Never Ending Tour 2001
- Poster to the concert in Ashwaubenon, USA
- Start date: February 25, 2001
- End date: November 24, 2001
- Legs: 6
- No. of shows: 13 in Asia 9 in Oceania 62 in North America 22 in Europe 106 in Total

Bob Dylan concert chronology
- Never Ending Tour 2000 (2000); Never Ending Tour 2001 (2001); Never Ending Tour 2002 (2002);

= Never Ending Tour 2001 =

2001 concert tour by Bob Dylan

The Never Ending Tour is the popular name for Bob Dylan's endless touring schedule since June 7, 1988.

==Background==
The Never Ending Tour 2001 started in Japan, where Dylan had not performed since 1997. Dylan then toured Australia where he had not played since 1998.

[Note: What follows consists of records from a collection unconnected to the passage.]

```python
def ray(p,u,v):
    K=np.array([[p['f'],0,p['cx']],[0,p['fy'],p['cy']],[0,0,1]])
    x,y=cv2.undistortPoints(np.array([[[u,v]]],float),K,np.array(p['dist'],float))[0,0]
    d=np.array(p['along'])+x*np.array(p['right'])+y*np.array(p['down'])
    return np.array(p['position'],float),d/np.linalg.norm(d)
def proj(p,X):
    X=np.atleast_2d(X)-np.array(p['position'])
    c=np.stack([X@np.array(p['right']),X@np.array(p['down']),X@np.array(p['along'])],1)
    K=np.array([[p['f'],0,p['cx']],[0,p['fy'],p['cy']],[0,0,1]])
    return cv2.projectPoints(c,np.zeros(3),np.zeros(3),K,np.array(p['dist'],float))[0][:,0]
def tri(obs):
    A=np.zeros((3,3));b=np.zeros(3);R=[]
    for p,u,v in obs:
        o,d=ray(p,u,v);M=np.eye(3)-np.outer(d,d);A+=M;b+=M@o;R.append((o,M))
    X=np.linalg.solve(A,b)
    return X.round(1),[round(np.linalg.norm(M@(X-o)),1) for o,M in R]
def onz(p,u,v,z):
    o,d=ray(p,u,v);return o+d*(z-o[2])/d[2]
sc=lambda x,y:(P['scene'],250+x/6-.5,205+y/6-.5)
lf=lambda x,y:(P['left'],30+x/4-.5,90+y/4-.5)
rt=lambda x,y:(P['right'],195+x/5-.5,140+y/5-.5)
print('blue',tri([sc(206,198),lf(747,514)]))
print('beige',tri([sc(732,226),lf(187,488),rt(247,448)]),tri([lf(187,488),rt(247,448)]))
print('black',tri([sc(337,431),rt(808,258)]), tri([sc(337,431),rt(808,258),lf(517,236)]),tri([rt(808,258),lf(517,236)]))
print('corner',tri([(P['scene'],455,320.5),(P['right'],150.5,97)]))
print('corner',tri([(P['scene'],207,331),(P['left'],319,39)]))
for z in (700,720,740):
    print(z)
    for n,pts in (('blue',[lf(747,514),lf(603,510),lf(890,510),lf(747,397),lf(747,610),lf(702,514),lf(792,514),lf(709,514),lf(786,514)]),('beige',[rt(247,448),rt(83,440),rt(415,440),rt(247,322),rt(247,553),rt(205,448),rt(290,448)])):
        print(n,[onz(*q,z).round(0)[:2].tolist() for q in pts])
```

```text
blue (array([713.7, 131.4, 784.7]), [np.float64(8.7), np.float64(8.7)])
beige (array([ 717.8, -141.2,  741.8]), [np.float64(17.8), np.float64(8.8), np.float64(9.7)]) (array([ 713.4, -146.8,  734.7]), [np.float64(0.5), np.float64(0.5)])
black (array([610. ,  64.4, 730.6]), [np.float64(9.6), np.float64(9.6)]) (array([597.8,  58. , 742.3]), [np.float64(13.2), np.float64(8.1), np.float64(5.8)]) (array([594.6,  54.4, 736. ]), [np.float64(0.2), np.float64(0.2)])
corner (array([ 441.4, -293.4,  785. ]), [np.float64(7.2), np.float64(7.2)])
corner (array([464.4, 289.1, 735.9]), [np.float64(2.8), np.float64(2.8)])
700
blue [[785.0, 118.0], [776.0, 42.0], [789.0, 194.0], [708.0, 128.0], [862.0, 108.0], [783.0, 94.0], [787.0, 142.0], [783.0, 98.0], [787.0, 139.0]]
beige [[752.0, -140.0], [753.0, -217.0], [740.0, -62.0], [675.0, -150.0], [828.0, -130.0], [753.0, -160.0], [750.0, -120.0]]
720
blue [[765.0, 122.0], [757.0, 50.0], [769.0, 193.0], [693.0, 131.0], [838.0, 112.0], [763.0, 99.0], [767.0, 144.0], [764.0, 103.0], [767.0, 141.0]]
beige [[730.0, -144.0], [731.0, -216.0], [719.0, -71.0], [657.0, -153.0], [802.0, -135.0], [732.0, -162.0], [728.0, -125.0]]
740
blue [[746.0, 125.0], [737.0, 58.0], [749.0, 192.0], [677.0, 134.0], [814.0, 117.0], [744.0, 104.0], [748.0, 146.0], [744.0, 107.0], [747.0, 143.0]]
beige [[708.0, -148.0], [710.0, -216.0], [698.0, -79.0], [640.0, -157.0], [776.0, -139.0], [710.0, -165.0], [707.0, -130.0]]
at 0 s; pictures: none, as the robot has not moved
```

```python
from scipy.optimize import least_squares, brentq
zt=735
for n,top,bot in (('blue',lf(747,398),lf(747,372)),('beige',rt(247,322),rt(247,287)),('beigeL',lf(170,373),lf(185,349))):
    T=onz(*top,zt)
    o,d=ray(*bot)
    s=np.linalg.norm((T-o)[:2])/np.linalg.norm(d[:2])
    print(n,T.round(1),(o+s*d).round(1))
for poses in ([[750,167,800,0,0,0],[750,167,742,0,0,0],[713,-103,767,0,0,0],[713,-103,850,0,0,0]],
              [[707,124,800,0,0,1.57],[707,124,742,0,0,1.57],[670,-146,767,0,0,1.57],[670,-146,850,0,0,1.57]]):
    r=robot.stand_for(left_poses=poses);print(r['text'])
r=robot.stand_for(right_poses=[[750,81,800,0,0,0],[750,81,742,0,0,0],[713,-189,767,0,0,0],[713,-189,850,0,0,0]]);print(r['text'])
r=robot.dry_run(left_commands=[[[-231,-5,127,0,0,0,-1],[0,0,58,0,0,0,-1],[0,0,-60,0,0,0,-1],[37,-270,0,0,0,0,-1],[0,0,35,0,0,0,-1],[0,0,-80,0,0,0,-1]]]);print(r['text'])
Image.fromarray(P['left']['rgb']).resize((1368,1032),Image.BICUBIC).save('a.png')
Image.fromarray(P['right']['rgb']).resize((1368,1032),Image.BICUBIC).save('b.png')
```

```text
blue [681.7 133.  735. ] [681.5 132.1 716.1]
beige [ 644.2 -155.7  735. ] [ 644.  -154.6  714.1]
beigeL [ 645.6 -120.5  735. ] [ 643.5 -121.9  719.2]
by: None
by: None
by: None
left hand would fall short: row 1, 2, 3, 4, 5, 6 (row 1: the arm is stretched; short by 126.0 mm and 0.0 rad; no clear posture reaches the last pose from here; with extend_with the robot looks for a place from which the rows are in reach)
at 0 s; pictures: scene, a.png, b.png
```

After finishing his Australasian tour Dylan started to tour the United States performing fourteen shows throughout late April and early May. Shortly after completing the spring tour Dylan recorded his 31st studio album Love and Theft.

Dylan toured Europe in late June and throughout July performing at several music festivals including Roskilde Festival in Denmark.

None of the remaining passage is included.